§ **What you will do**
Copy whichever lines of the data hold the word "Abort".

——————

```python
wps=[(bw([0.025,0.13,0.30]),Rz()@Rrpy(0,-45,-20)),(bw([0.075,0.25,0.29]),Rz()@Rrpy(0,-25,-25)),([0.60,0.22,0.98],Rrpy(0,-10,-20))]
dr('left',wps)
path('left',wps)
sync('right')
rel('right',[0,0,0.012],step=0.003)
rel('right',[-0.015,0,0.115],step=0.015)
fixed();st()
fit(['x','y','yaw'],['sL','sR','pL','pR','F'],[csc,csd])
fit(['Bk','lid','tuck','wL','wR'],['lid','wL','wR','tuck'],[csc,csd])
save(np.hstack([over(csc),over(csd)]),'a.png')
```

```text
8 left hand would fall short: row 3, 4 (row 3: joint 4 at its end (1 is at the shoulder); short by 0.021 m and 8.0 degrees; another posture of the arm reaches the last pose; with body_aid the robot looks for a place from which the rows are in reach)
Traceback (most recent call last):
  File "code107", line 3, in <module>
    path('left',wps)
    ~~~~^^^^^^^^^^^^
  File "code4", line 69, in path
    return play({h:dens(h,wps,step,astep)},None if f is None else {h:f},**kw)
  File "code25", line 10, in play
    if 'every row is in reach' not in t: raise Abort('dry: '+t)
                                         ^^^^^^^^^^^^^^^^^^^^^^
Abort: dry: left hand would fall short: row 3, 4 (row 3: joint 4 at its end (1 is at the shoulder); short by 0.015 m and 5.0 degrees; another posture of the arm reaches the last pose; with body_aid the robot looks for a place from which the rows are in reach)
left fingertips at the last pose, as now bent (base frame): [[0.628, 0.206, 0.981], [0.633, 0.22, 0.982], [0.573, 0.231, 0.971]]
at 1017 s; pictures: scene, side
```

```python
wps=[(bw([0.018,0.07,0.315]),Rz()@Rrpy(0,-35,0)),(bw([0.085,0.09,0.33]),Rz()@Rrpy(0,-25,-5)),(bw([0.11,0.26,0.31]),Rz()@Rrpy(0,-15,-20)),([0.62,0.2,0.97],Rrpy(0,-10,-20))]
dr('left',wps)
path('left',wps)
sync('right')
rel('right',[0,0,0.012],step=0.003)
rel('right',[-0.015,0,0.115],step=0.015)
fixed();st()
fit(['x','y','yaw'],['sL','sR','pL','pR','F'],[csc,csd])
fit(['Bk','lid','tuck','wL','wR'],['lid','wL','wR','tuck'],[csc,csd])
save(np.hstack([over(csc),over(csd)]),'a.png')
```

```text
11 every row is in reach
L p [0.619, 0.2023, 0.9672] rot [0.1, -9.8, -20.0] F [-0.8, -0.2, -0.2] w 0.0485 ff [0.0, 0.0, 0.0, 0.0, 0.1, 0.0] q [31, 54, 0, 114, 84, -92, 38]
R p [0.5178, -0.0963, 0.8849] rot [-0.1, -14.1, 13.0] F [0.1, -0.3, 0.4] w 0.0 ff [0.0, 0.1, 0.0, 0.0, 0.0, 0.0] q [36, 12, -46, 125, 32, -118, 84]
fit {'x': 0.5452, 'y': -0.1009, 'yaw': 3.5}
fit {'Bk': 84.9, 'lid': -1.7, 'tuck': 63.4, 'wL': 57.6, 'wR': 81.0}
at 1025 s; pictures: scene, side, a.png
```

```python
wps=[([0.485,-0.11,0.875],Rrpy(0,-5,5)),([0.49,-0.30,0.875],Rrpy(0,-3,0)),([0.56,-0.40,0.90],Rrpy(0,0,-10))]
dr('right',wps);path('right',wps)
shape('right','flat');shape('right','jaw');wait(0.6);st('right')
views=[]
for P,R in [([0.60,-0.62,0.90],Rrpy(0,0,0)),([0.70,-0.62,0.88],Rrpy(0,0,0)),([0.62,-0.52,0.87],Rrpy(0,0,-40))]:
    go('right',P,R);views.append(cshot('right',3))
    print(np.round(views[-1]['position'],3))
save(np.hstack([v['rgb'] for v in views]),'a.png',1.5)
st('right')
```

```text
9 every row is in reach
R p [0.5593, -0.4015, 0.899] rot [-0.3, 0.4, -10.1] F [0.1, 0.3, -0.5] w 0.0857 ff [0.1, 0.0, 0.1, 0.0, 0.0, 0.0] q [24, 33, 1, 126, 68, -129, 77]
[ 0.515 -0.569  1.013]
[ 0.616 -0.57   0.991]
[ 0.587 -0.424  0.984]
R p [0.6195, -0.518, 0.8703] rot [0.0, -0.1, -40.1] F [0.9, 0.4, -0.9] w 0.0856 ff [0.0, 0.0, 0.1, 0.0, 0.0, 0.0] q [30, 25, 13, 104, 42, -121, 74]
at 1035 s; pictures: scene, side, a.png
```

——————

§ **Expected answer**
    if 'every row is in reach' not in t: raise Abort('dry: '+t)
Abort: dry: left hand would fall short: row 3, 4 (row 3: joint 4 at its end (1 is at the shoulder); short by 0.015 m and 5.0 degrees; another posture of the arm reaches the last pose; with body_aid the robot looks for a place from which the rows are in reach)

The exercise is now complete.